During these long years, as Mr. Dickstein wrote other books, taught classes and fiddled with Dancing on and off, Mr. Borchardt was patient with his client. “Georges has a very wry sensibility, so his form of pressure was making these gently ironic and sarcastic comments about how long the book would take, and whether any of us would live to see it,” Mr. Dickstein said. But the agent never gave up hope that his client would complete the book. “I was really fairly confident that he would get through it sooner or later,” Mr. Borchardt said.

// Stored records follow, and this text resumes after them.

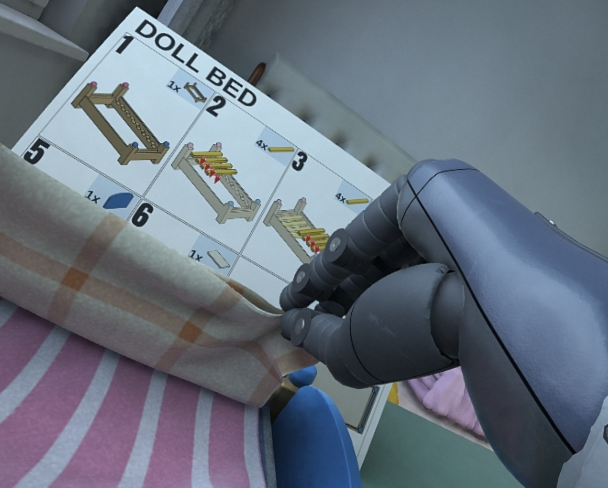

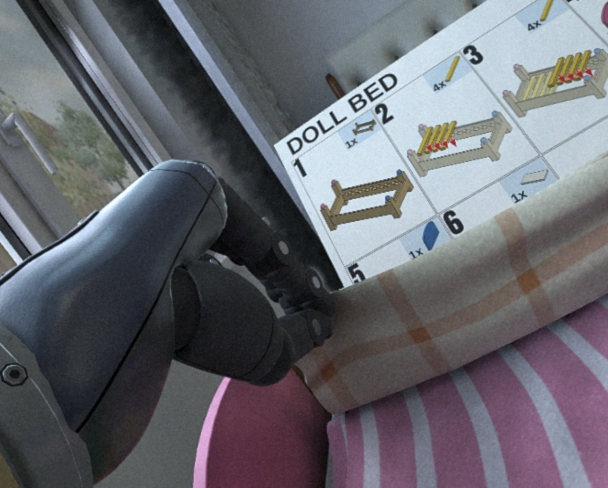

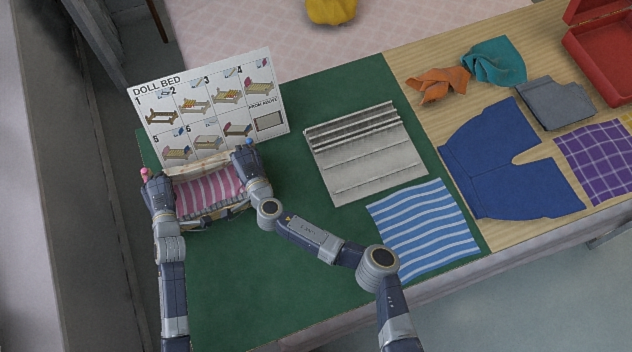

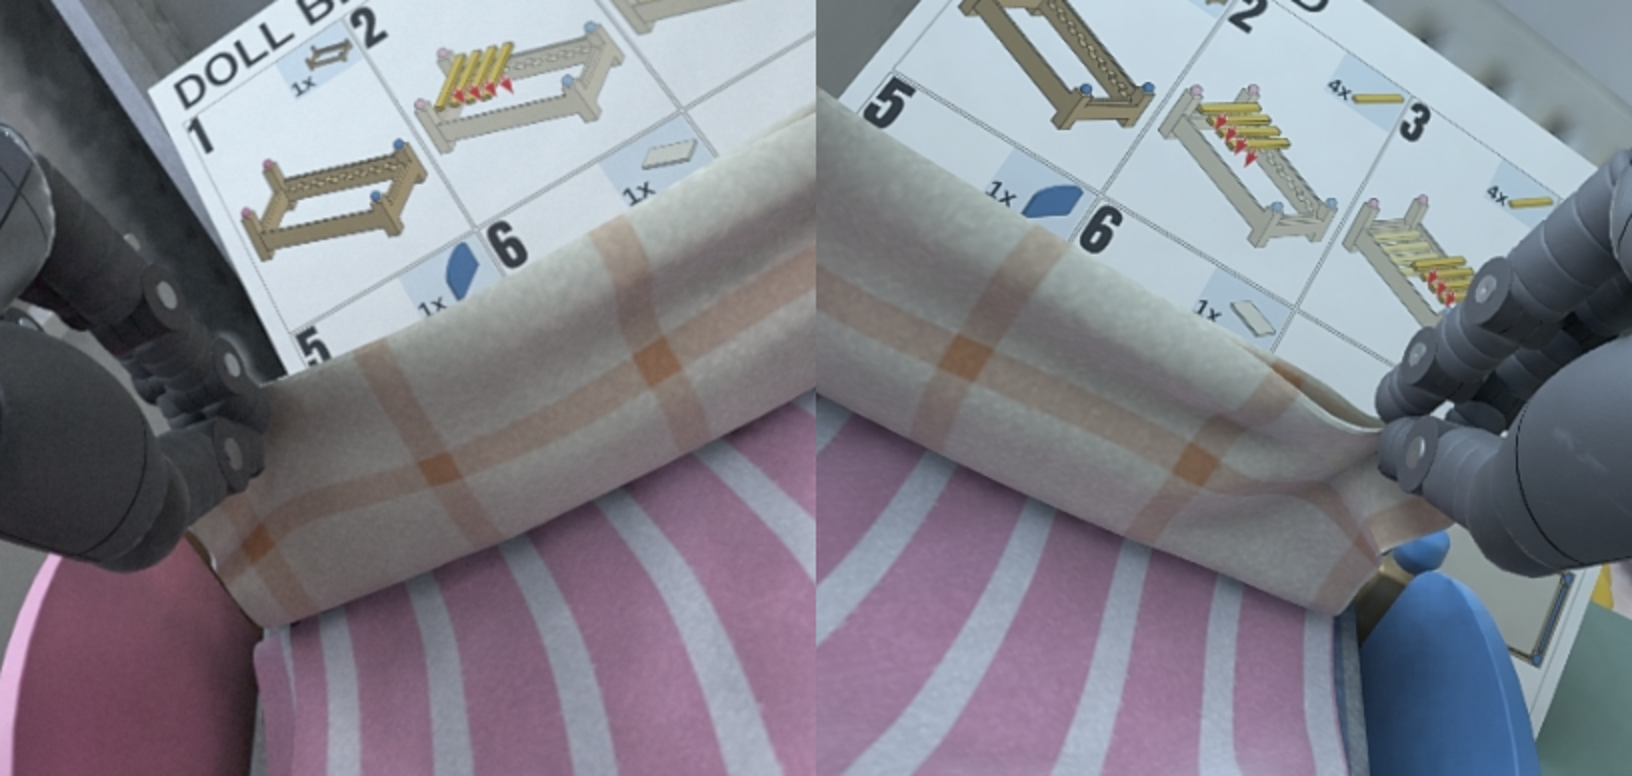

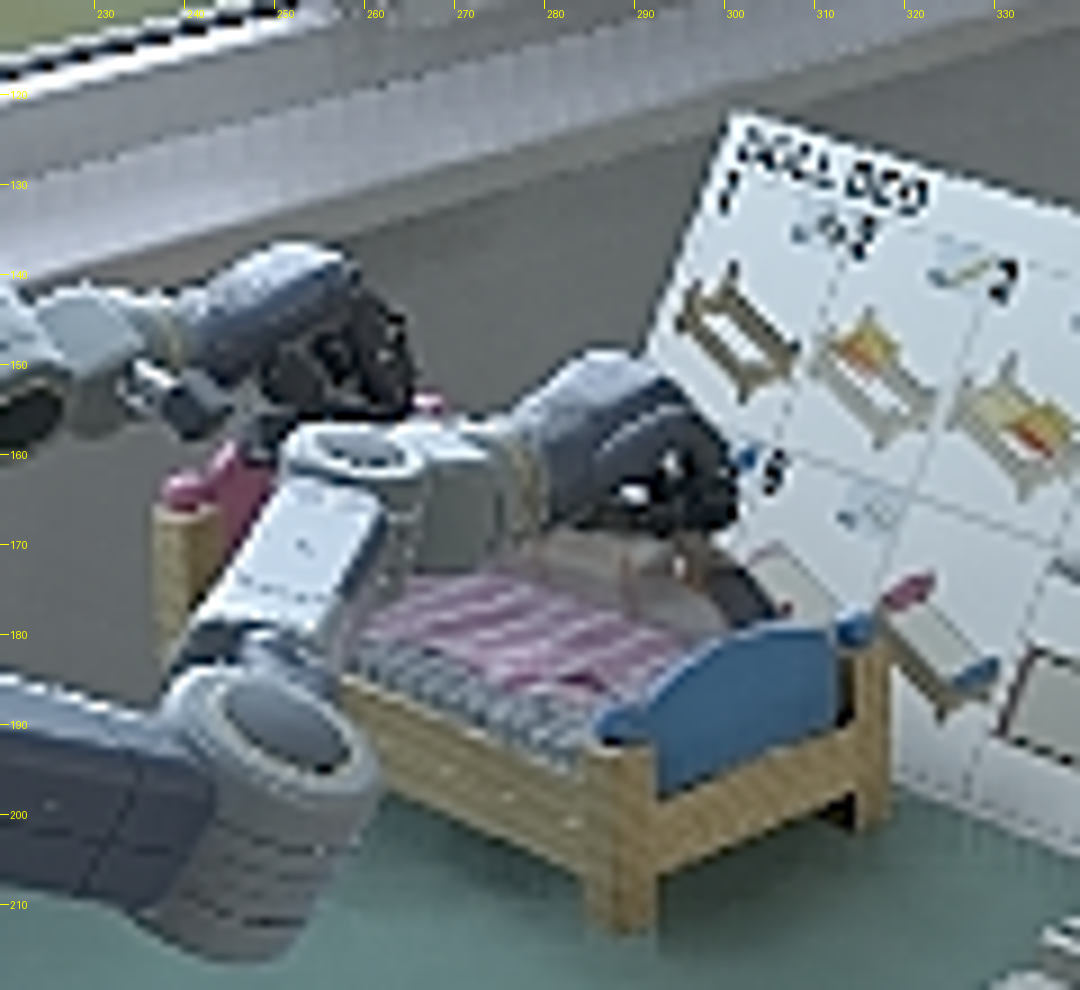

It was about six years ago, once the postwar fiction monograph was behind him, that Mr. Dickstein resolved to commit himself full time to Dancing in the Dark. He stopped accepting freelance assignments and got to work. “I said, ‘This is ridiculous. Either I’m going to make a big push to finish, or it’s never going to get done.’”

And so it did. The question then was, who would publish it? Sure, there was the Simon & Schuster contract, but the thing was 29 years old, and by all accounts, no one involved was all that enthusiastic about honoring it. Mr. Borchardt moved to dissolve it—he declined to be specific, beyond saying “it was arranged that we could give it to someone else”—and shortly thereafter, the manuscript was in to Mr. Weil at Norton.

Why did it take Mr. Borchardt so long to execute the move? Because, the agent explained, “It’s very difficult to go to a publisher and say, ‘Look, I have this author here; it’s true he’s already 20 years late, but I think within the next 20 he really will finish this book.’ You’re in a much stronger position if you actually have a manuscript in hand, and you’re in an even stronger position if the book is brilliant, as it turned out to be in this case.”